Pimpla rufipes

Pimpla rufipes
	Male Pimpla cf. rufipes
Scientific classification
Domain:	Eukaryota
Kingdom:	Animalia
Phylum:	Arthropoda
Class:	Insecta
Order:	Hymenoptera
Family:	Ichneumonidae
Genus:	Pimpla
Species:	P. rufipes
Binomial name
	Pimpla rufipes; (Miller, 1759)
Synonyms
	Pimpla instigator(Fabricius, 1793); Pimpla hypochondriaca(Retzius, 1783); Ichneumon instigatorFabricius, 1793; Ichneumon hypochondriacaRetzius, 1783; Ichneumon rufipesMiller, 1759;

Last updated August 12, 2023

Pimpla rufipes, the black slip wasp, is a species of wasp belonging to the family Ichneumonidae.^[1]^[2] It is distributed across Europe, Asia, and northern Africa.^[3]^[4]

Taxonomy

The species Pimpla rufipes has several synonyms, which include Pimpla hypochondriaca and Pimpla instigator. Pimpla instigator(Fabricius, 1793) has been permanently rejected under the International code of Zoological Nomenclature, since the original name Ichneumon instigatorFabricius, 1793 is a junior homonym of Ichneumon instigatorRossius, 1790, which represents a pimpline species outside of the genus Pimpla.^[5]

Distribution and habitat

This species can be found in the following countries: Afghanistan, Albania, Algeria, Armenia, Austria, Azerbaijan, Azores, Belarus, Belgium, Bulgaria, China, Croatia, Cyprus, Czech Republic, Denmark, Egypt, Estonia, Finland, France, Georgia, Germany, Greece, Hungary, India, Iran, Ireland, Italy, Japan, Kazakhstan, Korea, Kyrgyzstan, Latvia, Libya, Lithuania, Macedonia, Madeira Islands, Malta, Moldova, Mongolia, Morocco, Netherlands, Norway, Poland, Romania, Russia, Serbia & Montenegro , Slovakia, Spain, Sri Lanka, Sweden, Switzerland, Tajikistan, Tunisia, Turkey, Turkmenistan, Ukraine, United Kingdom, and Uzbekistan.^[3]^[4] These wasps mainly inhabit hedgerows and vegetated areas.^[6]

Description

Pimpla rufipes can reach a length of about 15 mm (0.59 in) with a rather slender body.^[6] These wasps are generally black with bright orange legs. The hind legs are larger than the other pairs. The ovipositor is straight, quite short and thick, however the male Pimpla rufipes does not have an ovipositor. These wasps are often mistaken for Apechthis compunctor due to having similar size, and the males of both of the species are indistinguishable from photographs. The main key difference between these two species is the ovipositor: Pimpla rufipes females have a straight ovipositor while Apechthis compunctor females have curved ovipositors.^[6]^[7]

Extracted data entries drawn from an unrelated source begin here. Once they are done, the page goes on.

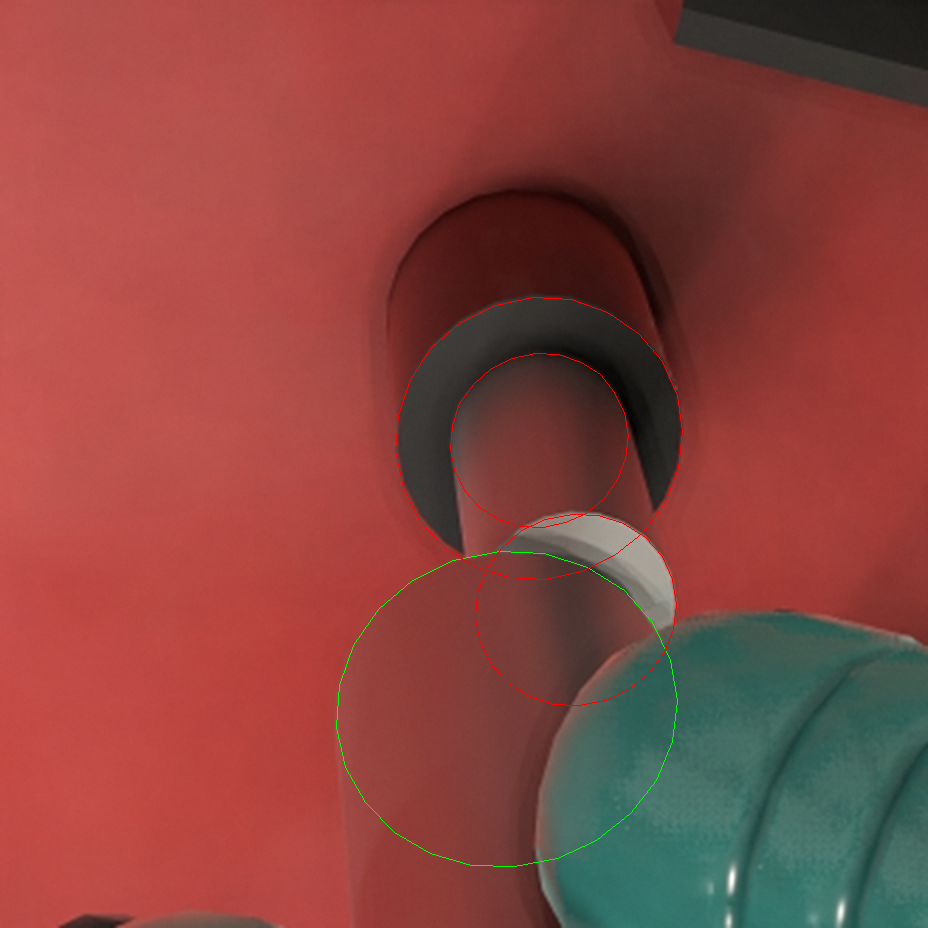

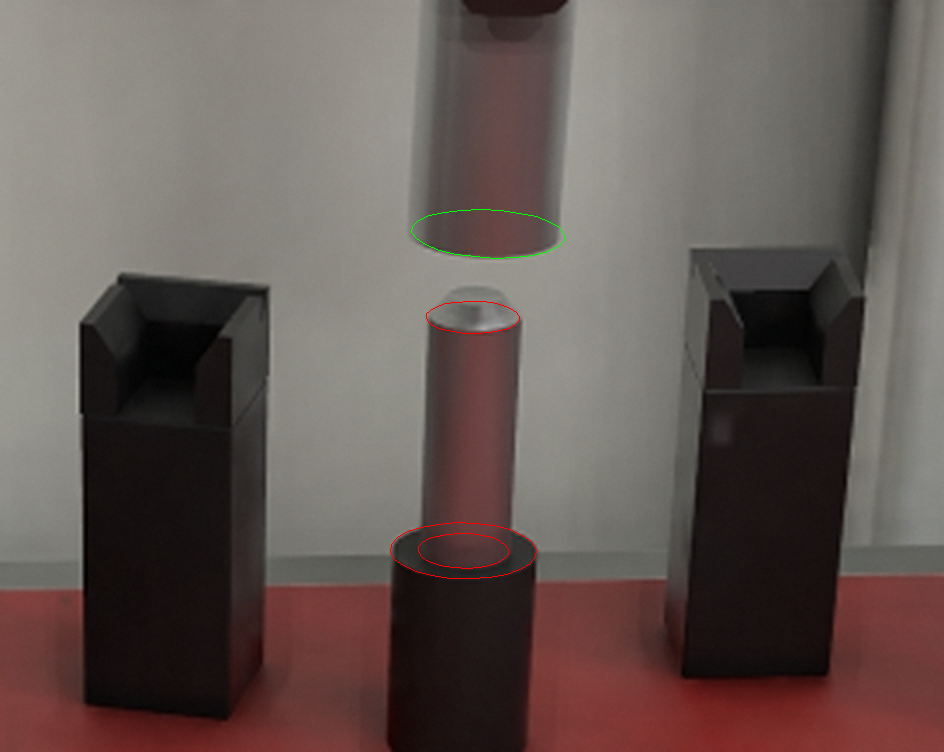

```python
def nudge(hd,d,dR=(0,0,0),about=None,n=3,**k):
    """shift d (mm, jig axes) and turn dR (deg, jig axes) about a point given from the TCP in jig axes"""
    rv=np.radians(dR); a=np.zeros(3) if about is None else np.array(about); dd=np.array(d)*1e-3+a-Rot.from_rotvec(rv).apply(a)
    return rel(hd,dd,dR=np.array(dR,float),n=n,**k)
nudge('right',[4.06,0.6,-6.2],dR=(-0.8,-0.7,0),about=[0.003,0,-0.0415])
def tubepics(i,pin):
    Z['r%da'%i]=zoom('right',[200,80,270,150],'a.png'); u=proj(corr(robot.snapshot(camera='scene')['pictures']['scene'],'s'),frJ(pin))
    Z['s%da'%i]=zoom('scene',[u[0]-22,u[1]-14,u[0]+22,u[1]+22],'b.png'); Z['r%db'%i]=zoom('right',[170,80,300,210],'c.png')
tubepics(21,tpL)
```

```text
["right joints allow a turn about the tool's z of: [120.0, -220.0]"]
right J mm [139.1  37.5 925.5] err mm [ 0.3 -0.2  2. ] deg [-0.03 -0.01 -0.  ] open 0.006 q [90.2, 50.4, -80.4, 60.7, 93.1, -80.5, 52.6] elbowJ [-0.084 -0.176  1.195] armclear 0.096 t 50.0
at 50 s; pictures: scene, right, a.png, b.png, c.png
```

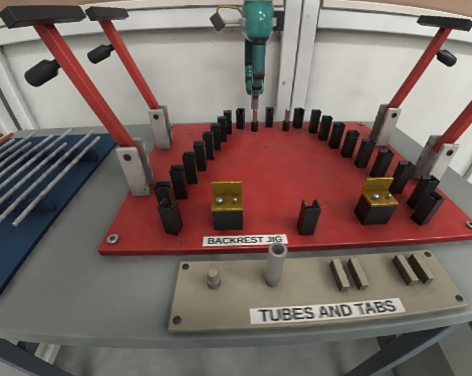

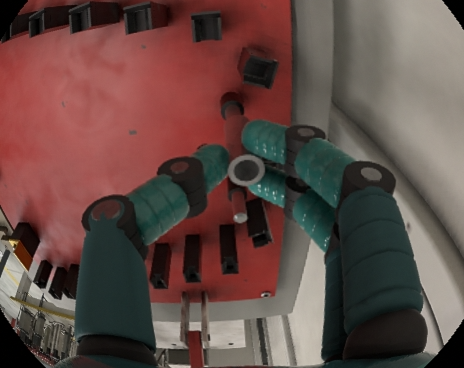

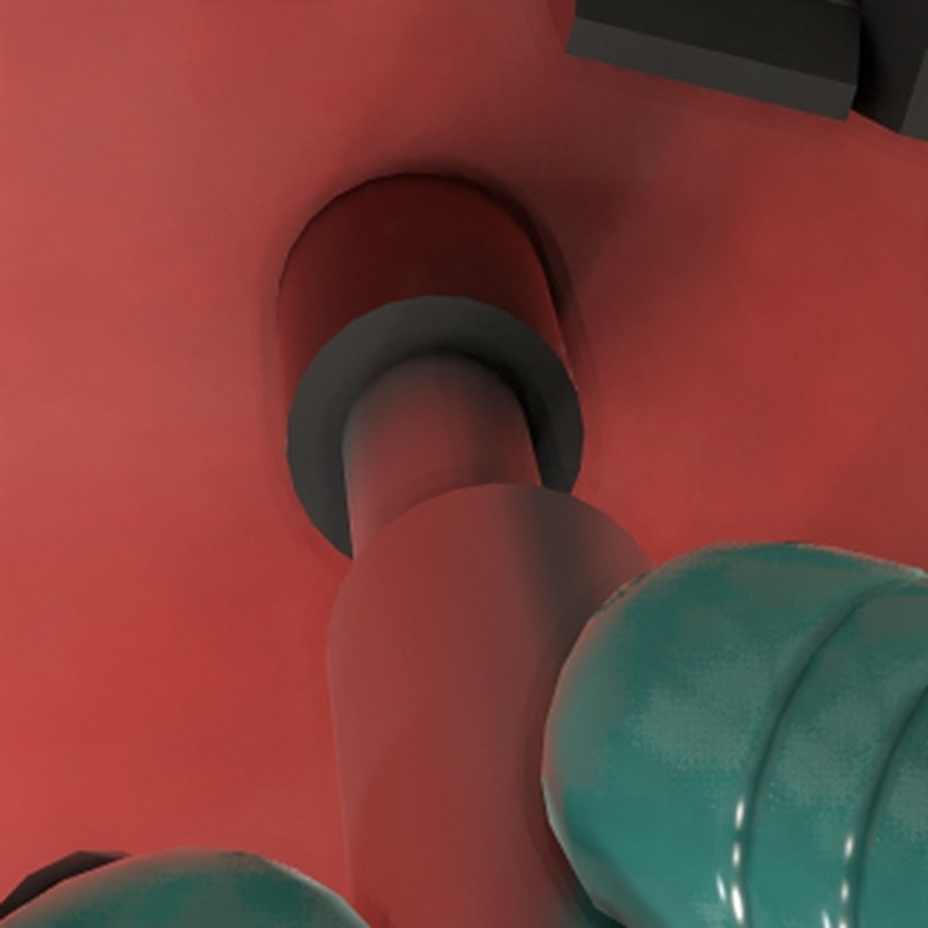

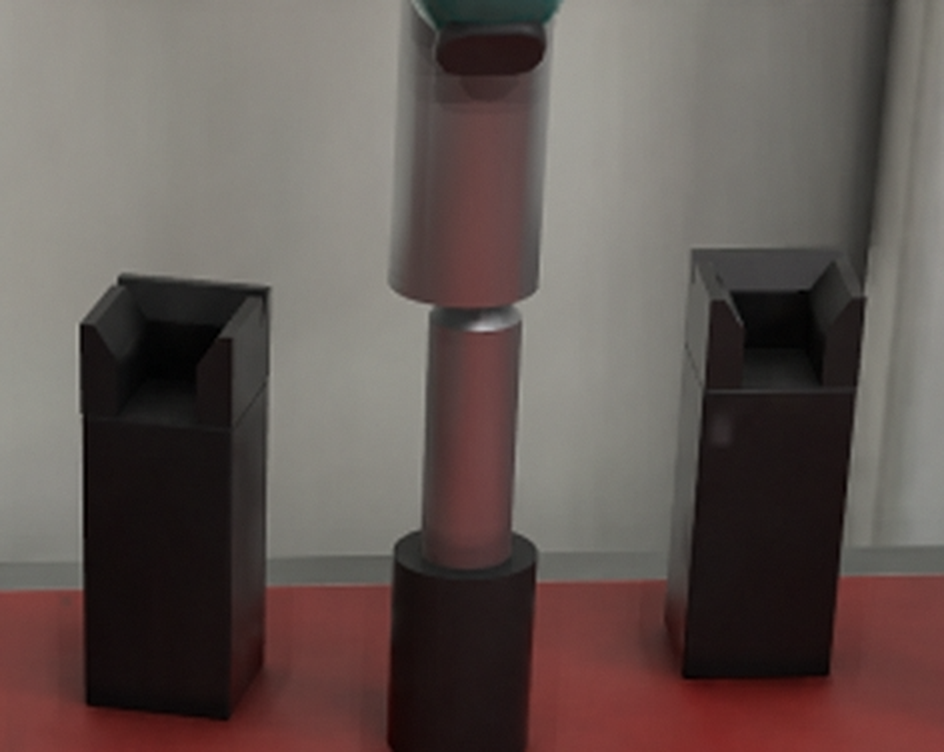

The front wing of Pimpla rufipes is 5.5 to 15 mm long. Its hind tibia is without a pale submedian band and the abdomen is finely mat to subpolished, usually rather closely dotted with tiny holes. Its first tergite is long, with a prominent dorsal hump centered just beyond the middle. The upper valve of ovipositor is also not or only weakly flattened.^[8]

Behaviour

A parasitoid of butterfly and moth larvae and pupae, laying an egg in each one.^[9]Pimpla rufipes have preferences in choosing their hosts that are affected by various factors. Research was conducted on cylinders which represent the hosts Pimpla rufipes would normally puncture. The first factor is the texture of the host; smooth cylinders were punctured more often than cylinders that had been roughened with sandpaper. The second factor is colour; the wasps discriminated between yellow and blue cylinders and could remember to associate the colours as a presence of a host, where blue was inherently preferred over yellow.^[10] The last known factor is whether or not a cylinder/host is open or closed ended, where only cylinders that were close ended were frequently punctured.^[10] These factors are tested by the female wasp using its antennae which send vibrations to make the object resonate before determining if the host will make for a suitable oviposition site.^[11] It is still unknown how these vibrations are created from the antennae, and the antennae are not utilized as drumsticks.^[11] However it is known that the wasp does not use a stridulatory organ to generate these noises. This is all part of Pimpla rufipes exploratory behaviour, and acoustic probing allow the females to find and locate prey.^[11]

Reproduction

Pimpla rufipes is a idiobont endoparasitoid which means that hosts do not mature after parasitisation. Pimpla rufipes goes through five stages as a larva. At its first instar, the larva is already very big,^[12] which is why the female can only carry few eggs at a time. Pimpla rufipes goes through morphogical changes at every instar, which mostly last 24 hours each, although the fifth and last instar lasts for around 9 days on average.^[13]

Diet

The larvae and adult versions of Pimpla rufipes feed on different food. The main hosts of this parasitic wasp are the large white butterfly ( Pieris brassicae ) and the spongy moth ( Lymantria dispar ).^[14] The larvae feed on the hosts that have been through parasitisation, one example of which is the tomato moth, Lacanobia oleracea.^[13] On the other hand, adults mainly feed on flowers.^[6]

Venom

Pimpla rufipes is known to have a substantial amount of venom which is cytotoxic (causing cell death) and can paralyze its hosts.^[13] This paralysis of its hosts is due to a paralytic substance called pimplin in its venom, which allows for an easy oviposition. Furthermore the venom of Pimpla rufipes has antibacterial properties to prevent bacterial entry into the host, similarly to other idiobont species.^[13]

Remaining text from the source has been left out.